U.S. utility company Duke Energy supplies utilities to the U.S. Marine Corps base at Camp Lejeune. Part of that power provision includes storage batteries. Those batteries were sourced from China, and now Congress is insisting that Duke Energy decommission those batteries, citing the possibility that Chinese hackers working for the Chinese Communist Party (CCP) may be able to access the batteries, and through them, the power grid.
WASHINGTON, Feb 9 (Reuters) – Under pressure from Congress, U.S. utility company Duke Energy (DUK.N), opens new tab plans to decommission energy-storage batteries produced by Chinese battery maker CATL at one of the nation’s largest Marine Corps bases and will phase out CATL products at its civilian projects, the company confirmed to Reuters.

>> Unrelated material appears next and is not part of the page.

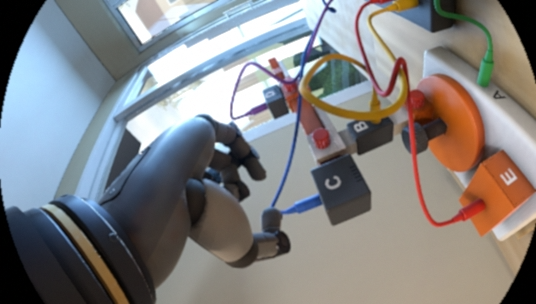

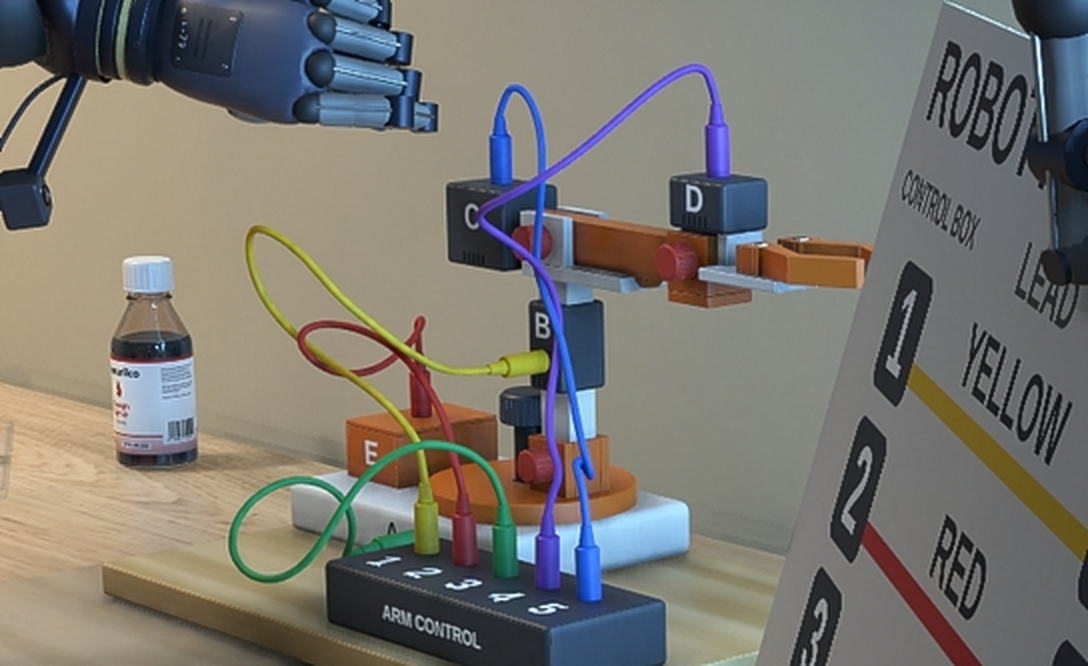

The decision, which has not been previously reported, comes as top U.S. officials warn that hackers linked to the Chinese government are targeting network-linked critical U.S. infrastructure, including the power grid.

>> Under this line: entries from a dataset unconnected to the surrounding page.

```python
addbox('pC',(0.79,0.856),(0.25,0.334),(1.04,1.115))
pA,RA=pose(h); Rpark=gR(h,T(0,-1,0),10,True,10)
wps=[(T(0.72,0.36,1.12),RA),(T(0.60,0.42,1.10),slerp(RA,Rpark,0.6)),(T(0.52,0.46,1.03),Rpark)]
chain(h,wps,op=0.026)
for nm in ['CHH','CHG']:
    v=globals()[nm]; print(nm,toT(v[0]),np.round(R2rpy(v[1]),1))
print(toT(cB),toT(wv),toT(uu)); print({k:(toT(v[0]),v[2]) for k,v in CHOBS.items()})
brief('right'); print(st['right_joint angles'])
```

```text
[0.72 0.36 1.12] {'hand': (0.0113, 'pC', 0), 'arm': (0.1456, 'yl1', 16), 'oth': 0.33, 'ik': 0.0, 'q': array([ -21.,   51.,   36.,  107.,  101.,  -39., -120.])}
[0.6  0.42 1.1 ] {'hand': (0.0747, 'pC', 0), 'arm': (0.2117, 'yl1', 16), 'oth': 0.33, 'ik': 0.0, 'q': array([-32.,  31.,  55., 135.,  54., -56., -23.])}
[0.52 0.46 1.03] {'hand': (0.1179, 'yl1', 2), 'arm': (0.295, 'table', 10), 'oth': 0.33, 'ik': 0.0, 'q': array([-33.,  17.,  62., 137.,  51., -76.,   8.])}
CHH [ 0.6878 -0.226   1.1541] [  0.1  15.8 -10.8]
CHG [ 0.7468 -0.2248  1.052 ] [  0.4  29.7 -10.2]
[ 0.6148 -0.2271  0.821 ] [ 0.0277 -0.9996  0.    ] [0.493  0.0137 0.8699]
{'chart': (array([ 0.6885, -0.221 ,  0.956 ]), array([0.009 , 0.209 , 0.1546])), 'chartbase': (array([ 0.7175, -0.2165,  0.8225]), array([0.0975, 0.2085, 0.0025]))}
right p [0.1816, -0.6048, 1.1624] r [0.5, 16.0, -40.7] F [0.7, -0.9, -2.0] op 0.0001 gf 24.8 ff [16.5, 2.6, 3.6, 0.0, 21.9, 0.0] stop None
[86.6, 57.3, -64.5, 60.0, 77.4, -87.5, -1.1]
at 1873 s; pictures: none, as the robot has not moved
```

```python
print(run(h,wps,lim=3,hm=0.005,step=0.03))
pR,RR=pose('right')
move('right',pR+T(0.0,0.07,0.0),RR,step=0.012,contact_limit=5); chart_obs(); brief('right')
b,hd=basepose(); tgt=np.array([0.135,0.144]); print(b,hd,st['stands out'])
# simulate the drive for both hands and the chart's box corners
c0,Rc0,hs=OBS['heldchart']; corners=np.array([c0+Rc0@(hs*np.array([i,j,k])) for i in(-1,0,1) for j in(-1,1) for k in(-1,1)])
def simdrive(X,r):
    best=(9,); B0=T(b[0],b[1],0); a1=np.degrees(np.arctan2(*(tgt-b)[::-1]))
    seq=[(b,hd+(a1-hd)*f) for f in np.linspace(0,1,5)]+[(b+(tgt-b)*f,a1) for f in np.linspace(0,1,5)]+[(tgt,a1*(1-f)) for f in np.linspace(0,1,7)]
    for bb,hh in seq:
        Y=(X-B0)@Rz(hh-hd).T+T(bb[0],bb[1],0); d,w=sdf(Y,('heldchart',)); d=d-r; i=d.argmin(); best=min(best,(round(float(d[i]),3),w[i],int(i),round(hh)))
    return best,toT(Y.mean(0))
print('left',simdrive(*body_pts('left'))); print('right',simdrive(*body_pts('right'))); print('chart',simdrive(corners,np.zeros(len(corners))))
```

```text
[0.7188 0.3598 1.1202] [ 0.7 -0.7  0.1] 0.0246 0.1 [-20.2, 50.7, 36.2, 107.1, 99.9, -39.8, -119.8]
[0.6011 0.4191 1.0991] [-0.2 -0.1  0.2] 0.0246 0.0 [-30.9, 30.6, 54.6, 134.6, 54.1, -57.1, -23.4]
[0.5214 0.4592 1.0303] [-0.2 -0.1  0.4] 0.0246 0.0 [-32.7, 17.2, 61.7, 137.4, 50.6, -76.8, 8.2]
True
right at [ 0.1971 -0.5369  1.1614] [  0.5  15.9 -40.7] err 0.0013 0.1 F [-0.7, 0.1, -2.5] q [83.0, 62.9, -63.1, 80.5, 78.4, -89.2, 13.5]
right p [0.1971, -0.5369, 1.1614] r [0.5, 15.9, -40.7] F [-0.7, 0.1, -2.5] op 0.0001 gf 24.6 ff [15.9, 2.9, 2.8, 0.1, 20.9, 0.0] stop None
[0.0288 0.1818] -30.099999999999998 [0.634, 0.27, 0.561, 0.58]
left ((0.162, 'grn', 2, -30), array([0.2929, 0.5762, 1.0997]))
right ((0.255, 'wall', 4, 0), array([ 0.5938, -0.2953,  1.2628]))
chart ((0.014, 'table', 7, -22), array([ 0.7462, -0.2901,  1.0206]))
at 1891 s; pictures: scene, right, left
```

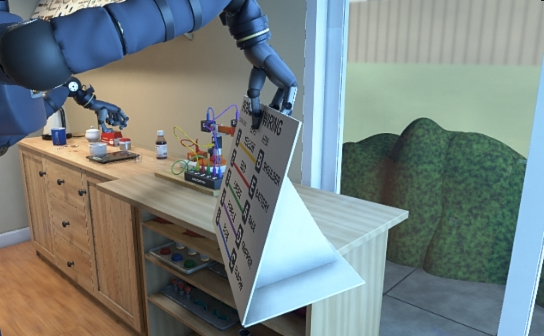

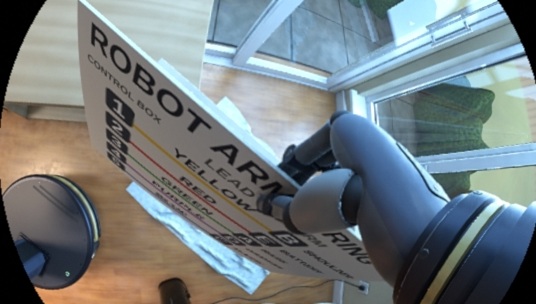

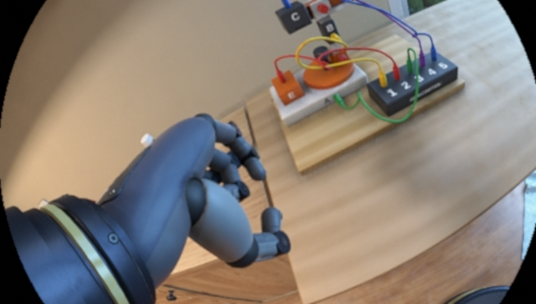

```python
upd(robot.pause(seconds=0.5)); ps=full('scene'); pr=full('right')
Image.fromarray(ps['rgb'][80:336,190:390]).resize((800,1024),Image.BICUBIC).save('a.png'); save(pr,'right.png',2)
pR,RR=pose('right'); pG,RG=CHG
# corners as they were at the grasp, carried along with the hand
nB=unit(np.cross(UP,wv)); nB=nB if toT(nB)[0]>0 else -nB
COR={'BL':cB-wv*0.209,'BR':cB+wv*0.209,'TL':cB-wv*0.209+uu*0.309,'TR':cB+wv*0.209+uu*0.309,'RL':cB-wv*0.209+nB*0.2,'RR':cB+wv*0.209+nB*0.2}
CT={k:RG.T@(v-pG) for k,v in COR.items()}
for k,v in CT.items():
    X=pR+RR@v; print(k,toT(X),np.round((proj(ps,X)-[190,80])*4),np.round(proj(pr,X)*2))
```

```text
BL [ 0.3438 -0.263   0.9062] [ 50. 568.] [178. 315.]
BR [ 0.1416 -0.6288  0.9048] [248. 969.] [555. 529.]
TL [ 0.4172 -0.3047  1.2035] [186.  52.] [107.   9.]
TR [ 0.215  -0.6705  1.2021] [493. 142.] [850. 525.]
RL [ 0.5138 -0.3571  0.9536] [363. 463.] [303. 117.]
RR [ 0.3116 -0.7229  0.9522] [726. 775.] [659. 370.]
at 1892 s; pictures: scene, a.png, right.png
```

The permanent shutdown of the batteries, less than a year after a ribbon cutting that involved U.S. military brass, is the latest example of how strategic competition between the United States and China is affecting U.S. and Chinese businesses – sometimes in dramatic ways.
The company had been considering the Chinese battery maker for other projects, but that consideration will now be put on hold.
Duke Energy had sought to assuage concerns in Congress over possible network vulnerabilities arising from the batteries, sending at least five executives, including its chief security and information officer to meet with staff of the House of Representatives select committee on China in the first week of January, according to two sources familiar with the discussions.
While the Duke Energy executives told the staff that they were confident in the security of the batteries, they also expressed a desire to address congressional concerns, the sources said.
The executives disclosed in the meeting that the company had been considering CATL batteries for about two dozen other projects.
Everyone is confident in the security of things like this, until they aren’t.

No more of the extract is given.